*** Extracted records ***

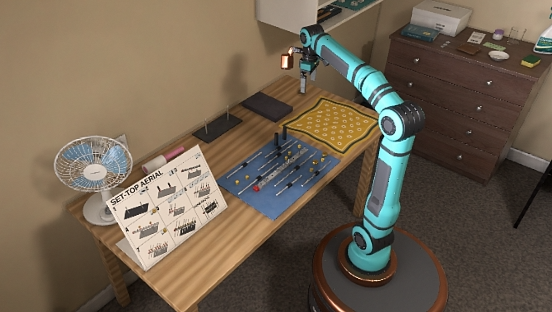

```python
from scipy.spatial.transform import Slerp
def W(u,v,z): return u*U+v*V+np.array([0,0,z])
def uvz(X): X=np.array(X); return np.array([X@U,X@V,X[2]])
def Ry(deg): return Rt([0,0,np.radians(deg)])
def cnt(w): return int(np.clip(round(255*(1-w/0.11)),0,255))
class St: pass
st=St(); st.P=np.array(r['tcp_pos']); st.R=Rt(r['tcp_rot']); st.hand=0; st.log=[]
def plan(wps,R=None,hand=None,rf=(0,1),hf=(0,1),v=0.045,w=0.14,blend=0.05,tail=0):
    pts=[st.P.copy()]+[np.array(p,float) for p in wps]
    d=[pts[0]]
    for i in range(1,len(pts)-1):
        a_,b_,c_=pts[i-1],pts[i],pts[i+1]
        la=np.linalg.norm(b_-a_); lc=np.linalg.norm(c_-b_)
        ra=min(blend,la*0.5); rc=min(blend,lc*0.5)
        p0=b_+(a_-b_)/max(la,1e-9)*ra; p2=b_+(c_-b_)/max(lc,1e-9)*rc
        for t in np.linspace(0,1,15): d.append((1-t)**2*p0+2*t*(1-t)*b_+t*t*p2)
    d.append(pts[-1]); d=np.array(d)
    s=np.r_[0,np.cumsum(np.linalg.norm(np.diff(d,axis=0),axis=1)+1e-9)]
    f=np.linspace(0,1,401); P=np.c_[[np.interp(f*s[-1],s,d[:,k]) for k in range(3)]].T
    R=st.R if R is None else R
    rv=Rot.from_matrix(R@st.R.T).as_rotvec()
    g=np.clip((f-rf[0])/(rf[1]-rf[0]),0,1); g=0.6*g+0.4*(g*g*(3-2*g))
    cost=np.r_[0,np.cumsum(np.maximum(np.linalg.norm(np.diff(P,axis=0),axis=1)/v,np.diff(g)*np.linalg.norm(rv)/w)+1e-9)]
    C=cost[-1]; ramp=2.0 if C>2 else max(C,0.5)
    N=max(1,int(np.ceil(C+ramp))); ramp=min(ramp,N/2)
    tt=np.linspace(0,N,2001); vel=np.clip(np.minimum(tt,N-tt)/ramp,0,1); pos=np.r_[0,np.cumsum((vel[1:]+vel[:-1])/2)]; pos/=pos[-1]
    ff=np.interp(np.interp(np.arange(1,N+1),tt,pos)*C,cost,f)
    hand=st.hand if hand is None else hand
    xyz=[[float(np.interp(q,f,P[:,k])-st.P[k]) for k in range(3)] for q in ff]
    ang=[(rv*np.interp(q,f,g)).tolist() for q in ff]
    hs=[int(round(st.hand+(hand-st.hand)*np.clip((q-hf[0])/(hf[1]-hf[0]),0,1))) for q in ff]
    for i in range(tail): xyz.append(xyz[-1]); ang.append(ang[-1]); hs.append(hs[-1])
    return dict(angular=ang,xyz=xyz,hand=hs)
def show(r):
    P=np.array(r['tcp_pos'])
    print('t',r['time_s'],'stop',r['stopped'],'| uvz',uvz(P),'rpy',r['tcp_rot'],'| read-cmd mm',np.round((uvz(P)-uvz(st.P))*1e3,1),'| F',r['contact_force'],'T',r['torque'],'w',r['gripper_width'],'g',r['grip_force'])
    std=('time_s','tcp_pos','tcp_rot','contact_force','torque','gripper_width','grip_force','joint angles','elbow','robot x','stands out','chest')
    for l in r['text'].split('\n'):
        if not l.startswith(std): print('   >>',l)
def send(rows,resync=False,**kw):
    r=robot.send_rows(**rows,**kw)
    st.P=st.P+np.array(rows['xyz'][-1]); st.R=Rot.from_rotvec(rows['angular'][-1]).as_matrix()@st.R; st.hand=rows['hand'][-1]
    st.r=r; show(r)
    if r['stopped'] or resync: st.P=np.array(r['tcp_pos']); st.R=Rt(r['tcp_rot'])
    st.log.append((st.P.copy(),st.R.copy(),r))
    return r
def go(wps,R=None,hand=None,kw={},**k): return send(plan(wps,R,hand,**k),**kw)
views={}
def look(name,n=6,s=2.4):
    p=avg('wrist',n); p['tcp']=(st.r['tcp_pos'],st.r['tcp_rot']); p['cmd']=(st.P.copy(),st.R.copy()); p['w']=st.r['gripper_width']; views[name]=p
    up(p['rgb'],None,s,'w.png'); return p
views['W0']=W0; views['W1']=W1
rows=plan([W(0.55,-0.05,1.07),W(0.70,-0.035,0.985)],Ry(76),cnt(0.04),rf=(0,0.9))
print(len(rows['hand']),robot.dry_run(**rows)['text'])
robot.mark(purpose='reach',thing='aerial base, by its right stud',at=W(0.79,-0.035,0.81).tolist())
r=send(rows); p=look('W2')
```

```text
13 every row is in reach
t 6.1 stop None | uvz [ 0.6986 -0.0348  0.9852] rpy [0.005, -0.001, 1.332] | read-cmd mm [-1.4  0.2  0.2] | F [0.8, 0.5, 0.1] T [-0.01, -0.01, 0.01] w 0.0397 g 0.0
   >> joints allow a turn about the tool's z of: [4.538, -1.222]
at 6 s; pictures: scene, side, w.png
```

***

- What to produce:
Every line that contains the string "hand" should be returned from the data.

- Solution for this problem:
st=St(); st.P=np.array(r['tcp_pos']); st.R=Rt(r['tcp_rot']); st.hand=0; st.log=[]
def plan(wps,R=None,hand=None,rf=(0,1),hf=(0,1),v=0.045,w=0.14,blend=0.05,tail=0):
    hand=st.hand if hand is None else hand
    hs=[int(round(st.hand+(hand-st.hand)*np.clip((q-hf[0])/(hf[1]-hf[0]),0,1))) for q in ff]
    return dict(angular=ang,xyz=xyz,hand=hs)
    st.P=st.P+np.array(rows['xyz'][-1]); st.R=Rot.from_rotvec(rows['angular'][-1]).as_matrix()@st.R; st.hand=rows['hand'][-1]
def go(wps,R=None,hand=None,kw={},**k): return send(plan(wps,R,hand,**k),**kw)
print(len(rows['hand']),robot.dry_run(**rows)['text'])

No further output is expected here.